I don’t really have any expectations going into this indoor season, I felt confident last year and I knew I was riding really well, but this year I don’t know anything.
The crash was nothing strange. Everyone knows me I suppose and if there’s a jump I’ll go for it but this was nothing special, it happened just doing motos for training on a kind of Arenacross track, nothing mental.
If the bike hadn’t bounced and landed back on top of me I would have stayed on my feet and wouldn’t even have had dirt on my gloves. The crashes I’ve had and got away with were way worse compared to that, but life is like that.
“Since I had the latest surgery getting ready for SuperEnduro was the goal”

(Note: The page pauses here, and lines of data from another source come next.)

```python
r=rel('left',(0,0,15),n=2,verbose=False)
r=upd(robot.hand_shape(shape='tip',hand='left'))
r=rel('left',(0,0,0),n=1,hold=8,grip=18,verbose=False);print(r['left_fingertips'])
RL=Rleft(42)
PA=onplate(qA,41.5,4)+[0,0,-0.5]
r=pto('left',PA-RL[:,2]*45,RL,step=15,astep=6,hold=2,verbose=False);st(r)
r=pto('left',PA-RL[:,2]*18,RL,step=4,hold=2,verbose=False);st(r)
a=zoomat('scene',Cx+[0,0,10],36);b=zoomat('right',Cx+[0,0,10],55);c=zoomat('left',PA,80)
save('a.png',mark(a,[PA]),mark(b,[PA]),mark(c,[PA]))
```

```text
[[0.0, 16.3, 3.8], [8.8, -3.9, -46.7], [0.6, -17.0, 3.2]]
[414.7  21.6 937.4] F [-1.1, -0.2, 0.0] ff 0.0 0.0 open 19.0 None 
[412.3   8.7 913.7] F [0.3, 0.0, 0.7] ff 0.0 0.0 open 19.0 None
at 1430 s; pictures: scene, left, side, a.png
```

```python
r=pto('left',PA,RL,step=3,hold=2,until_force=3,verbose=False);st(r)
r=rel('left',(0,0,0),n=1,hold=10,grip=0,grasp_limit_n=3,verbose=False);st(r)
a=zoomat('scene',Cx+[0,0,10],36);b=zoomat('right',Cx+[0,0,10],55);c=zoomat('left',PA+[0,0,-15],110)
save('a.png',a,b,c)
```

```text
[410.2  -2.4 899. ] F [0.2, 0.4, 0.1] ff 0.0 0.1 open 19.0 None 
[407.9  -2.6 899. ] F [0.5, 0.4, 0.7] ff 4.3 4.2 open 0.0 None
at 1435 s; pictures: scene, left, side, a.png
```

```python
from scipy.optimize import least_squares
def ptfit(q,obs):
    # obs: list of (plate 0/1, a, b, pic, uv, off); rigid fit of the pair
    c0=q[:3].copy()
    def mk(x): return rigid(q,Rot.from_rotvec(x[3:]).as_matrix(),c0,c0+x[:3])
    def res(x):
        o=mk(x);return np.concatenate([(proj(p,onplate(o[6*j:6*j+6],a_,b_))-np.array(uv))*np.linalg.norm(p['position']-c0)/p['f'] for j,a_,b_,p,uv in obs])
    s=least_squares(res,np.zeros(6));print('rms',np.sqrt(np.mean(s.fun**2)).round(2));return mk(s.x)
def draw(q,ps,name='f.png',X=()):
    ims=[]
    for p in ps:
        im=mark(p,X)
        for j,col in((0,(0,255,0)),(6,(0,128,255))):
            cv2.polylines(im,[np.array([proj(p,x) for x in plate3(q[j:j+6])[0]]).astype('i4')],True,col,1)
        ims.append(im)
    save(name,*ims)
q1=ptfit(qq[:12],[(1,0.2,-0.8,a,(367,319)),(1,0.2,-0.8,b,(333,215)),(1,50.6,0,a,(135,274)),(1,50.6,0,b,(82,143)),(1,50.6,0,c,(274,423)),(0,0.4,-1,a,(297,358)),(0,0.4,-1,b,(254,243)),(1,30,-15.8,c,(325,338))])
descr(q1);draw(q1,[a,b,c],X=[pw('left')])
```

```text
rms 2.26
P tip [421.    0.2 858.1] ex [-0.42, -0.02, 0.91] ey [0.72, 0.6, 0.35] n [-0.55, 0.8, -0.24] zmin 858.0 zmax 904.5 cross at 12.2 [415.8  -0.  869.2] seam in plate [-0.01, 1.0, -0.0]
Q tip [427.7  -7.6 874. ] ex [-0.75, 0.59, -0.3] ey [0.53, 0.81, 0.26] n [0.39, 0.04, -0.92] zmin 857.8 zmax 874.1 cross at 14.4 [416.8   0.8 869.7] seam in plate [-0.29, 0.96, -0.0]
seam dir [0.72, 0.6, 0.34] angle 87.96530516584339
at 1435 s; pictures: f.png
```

I didn’t put any stress into getting ready for Weston or Getzen. I didn’t really focus that much on riding the two-strokes either. I dropped bikes for more gym training to get ready for SuperEnduro since the surgery.
It’s a new model FE 350 for 2020 so different to the one I tested on last year but a lot of the direction and feedback from last year’s bike still rings true – the chassis was one of the things that got more time for me to get used to this year and that will work well on the SuperEnduro bike.
It feels a little bit weird because I have only done a season of SuperEnduro. In my rookie season I didn’t have any expectations, so I took every race as it came and I was trying to have fun in every one of them. Then going into last year I was feeling confident but now I feel like I’m back almost like a rookie again.
I don’t mind that since it worked good the last time. I think that once I get back to riding the track and up to speed it will come, I’m totally looking forward for it.
I enjoy the whole SuperEnduro season, riding the 350, the intensity, the atmosphere at the races, the arenas, the whole show, and the crowd, I’m just excited to going back to it again.
“If you go to a Romaniacs day with a SuperEnduro mentality you’re not going to last long”
The whole mind-set when you’re there is different, you go from practice and you have six minutes to make a lap and learn the track and then you go to qualification and seven minutes to make a lap so you have to be aggressive from the first moment.
Obviously then the race is 100% aggression the entire time. What I noticed on my first season is that when you go back outdoors again you have to turn that off, if you go to a Romaniacs day with a SuperEnduro mentality you’re not going to last long.
Who’s got this? I know all the potential candidates, I don’t think there is going to be anyone who’s going to come in and steal the show, there are some new riders from last year that did alright and will probably challenge a little bit this year like Pol Tarres, Kevin Gallas, Blake Gutzeit can be dangerous in the reverse start races.
In the end I think it’s going to be between the factory guys. Our bikes are very well built and when you see the force that you hit the obstacle with the factory bikes really stand out.
Anyway, I’m ready for the SuperEnduro season and can’t wait to pick up where I left off.